Traditionally, fault detection schemes are used to identify faulty sensors [1]-[2]. Essential to the objectives of next-generation advanced manufacturing is the development of tightly integrated components of process systems (i.e., process control, process economics, scheduling) which are proactive instead of reactive. One potential area of interest is to integrate process economics, control, and preventive maintenance. Preventive maintenance plays an important role in maintaining a high degree of reliability of a process system and thus, reducing the changes of a failure or fault. For example, as process sensors age and becomes sluggish (e.g., due to gradual damage), it becomes necessary to conduct preventive maintenance (e.g., recalibration, verification, or replacement) on sensors to avoid process faults or failures. The driving force behind integrating control and maintenance is to avoid the need for a process shutdown required to complete a preventive maintenance task. To accomplish this goal, the process control system should explicitly account for a preventive maintenance task which may take process control components (e.g., actuator or sensor) off-line for a period of time. In a previous work, we considered integrating preventive maintenance of control actuators, process control, and process economics through the design of an economic model predictive control (EMPC) scheme [3]. However, we did not consider handling sensor maintenance and thus, the consideration of sensor maintenance is an open problem.
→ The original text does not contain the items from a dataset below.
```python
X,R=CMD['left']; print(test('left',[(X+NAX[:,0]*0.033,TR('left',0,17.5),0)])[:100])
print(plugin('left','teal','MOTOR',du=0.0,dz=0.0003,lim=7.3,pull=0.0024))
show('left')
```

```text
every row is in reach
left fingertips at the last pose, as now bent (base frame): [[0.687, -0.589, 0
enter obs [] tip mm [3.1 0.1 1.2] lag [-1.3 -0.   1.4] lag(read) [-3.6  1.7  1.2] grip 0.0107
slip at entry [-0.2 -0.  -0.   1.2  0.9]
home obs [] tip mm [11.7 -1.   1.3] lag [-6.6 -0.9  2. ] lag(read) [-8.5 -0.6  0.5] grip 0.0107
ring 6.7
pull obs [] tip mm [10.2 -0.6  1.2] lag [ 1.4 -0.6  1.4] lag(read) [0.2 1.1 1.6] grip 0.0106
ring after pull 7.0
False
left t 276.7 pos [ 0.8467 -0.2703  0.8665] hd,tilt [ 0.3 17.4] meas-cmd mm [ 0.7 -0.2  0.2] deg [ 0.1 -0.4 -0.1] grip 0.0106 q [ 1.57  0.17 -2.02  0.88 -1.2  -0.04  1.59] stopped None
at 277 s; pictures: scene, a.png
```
This work focuses on developing a state-estimation-based Lyapunov-based economic model predictive control (LEMPC) method (e.g., [3]-[4]) that can handle preventive sensor maintenance. To complete the sensor maintenance task, the sensor is taken off-line until the maintenance task is completed. Since a measurement from the sensor is not available during this time, a certain observability assumption is imposed on the process with the remaining sensors. A state estimator is used to estimate the current state when the sensor is taken off-line and provide the state estimation to the LEMPC. For guaranteed closed-loop stability as well as to provide an accurate state estimate to the EMPC, a robust moving horizon estimator (RMHE) is used [4]. The approach is applied to a chemical process example under the proposed LEMPC to demonstrate that the LEMPC is able to maintain stability of the process when a sensor is taken off-line for preventive maintenance.

[1] Qin SJ, Li W. Detection and identification of faulty sensors in dynamic processes. AIChE Journal. 2001;47:1581-1593.
[2] Mehranbod N and Soroush M and Panjapornpon C. A method of sensor fault detection and identification. Journal of Process Control. 2005;15:321-339.
[3] Lao L, Ellis M, Christofides PD. Smart Manufacturing: Handling preventive actuator maintenance and economics using model predictive control. AIChE Journal. 2014;60:2179-2196.
[4] Ellis M, Zhang J, Liu J, Christofides PD. Robust moving horizon estimation based output feedback economic model predictive control. Systems \& Control Letters. 2014;68:101-109.